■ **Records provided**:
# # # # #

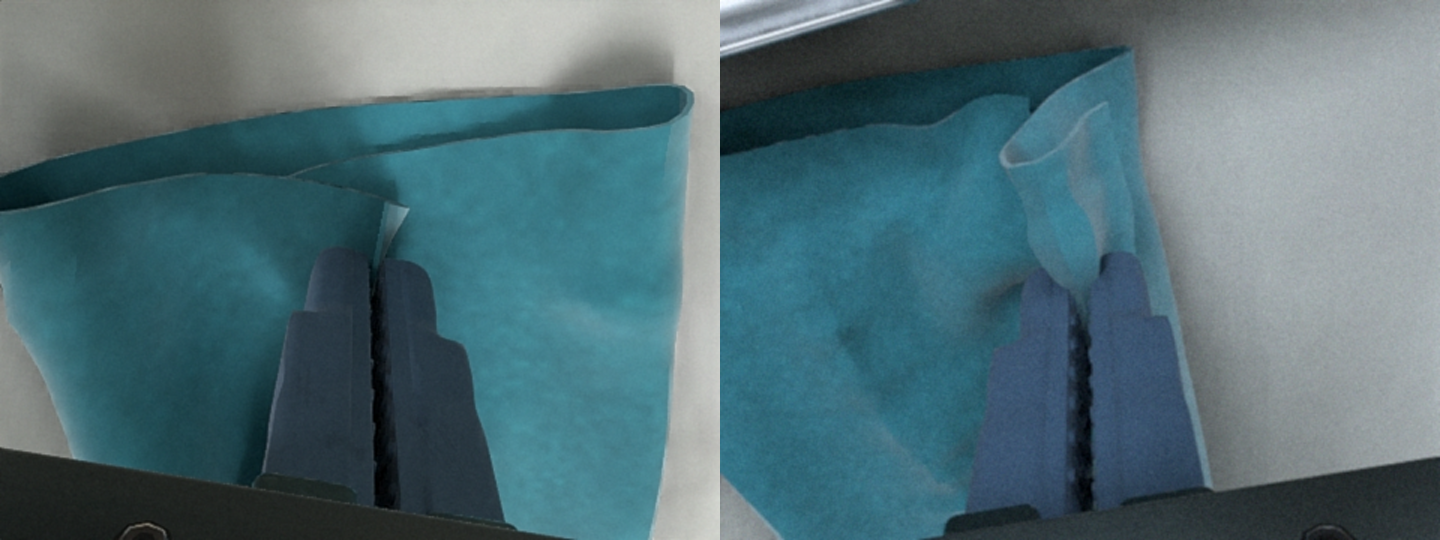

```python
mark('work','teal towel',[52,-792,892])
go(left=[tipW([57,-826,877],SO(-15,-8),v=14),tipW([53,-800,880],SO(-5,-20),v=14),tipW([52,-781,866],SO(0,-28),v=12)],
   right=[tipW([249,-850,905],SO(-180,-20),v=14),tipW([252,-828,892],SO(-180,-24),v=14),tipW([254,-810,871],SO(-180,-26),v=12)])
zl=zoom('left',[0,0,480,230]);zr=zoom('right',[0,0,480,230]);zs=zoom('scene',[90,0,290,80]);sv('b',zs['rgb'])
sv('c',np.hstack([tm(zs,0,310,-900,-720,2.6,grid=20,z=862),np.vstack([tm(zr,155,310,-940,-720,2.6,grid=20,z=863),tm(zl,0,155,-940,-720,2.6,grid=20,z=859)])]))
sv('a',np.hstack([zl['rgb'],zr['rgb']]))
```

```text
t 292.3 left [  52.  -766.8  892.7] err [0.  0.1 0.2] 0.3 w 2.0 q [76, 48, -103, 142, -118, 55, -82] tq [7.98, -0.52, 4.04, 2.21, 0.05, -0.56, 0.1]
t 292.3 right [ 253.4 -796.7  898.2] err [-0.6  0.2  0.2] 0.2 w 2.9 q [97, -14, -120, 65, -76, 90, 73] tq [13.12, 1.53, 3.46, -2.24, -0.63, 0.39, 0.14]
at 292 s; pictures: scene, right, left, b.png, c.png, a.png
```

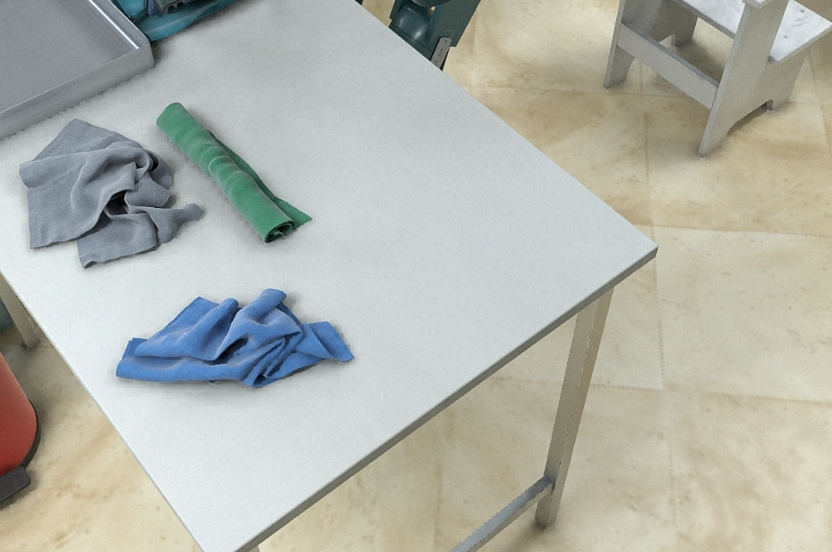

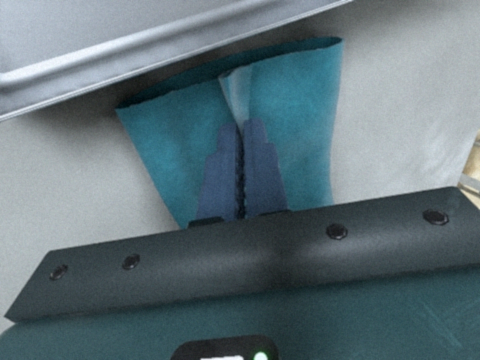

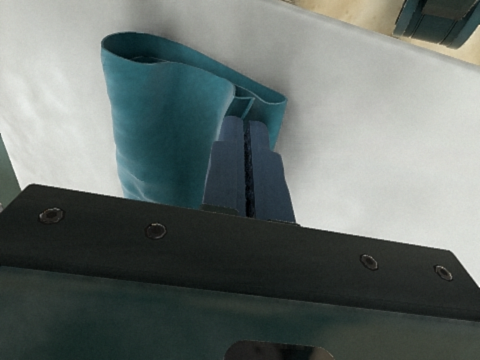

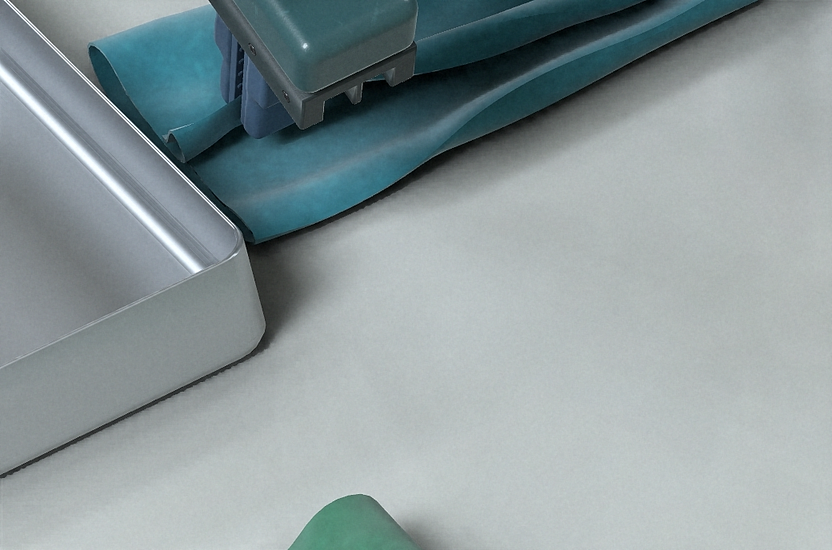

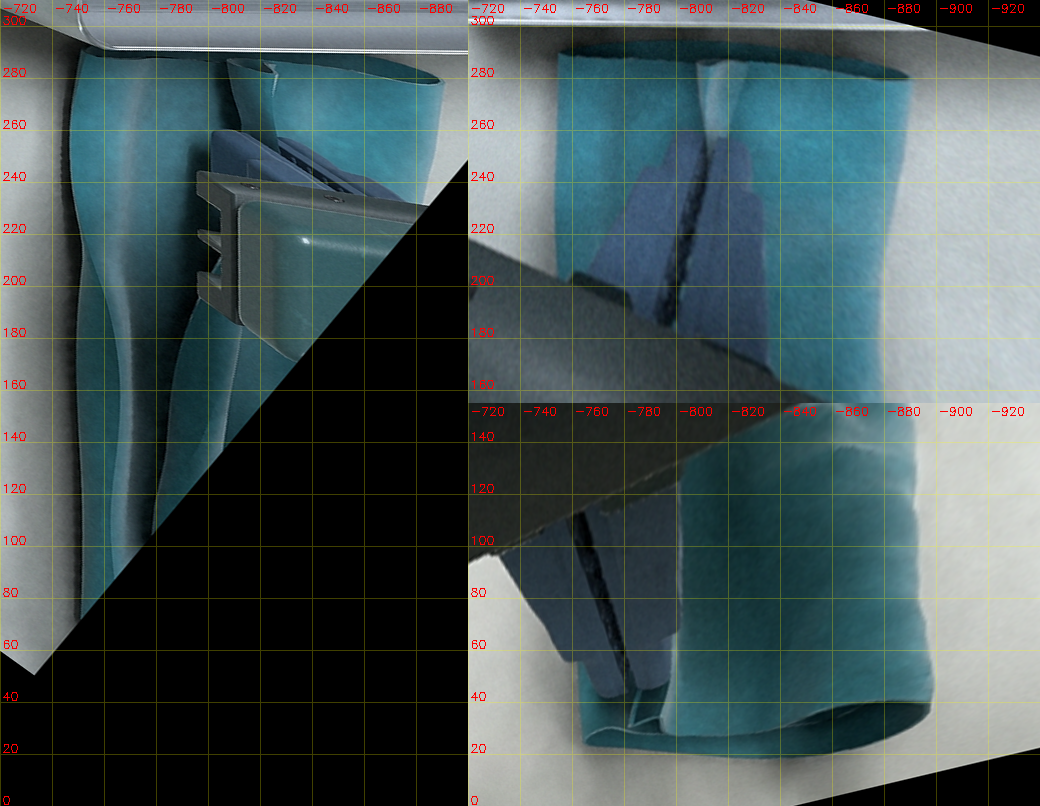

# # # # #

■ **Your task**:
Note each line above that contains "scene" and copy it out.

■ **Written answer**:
zl=zoom('left',[0,0,480,230]);zr=zoom('right',[0,0,480,230]);zs=zoom('scene',[90,0,290,80]);sv('b',zs['rgb'])
at 292 s; pictures: scene, right, left, b.png, c.png, a.png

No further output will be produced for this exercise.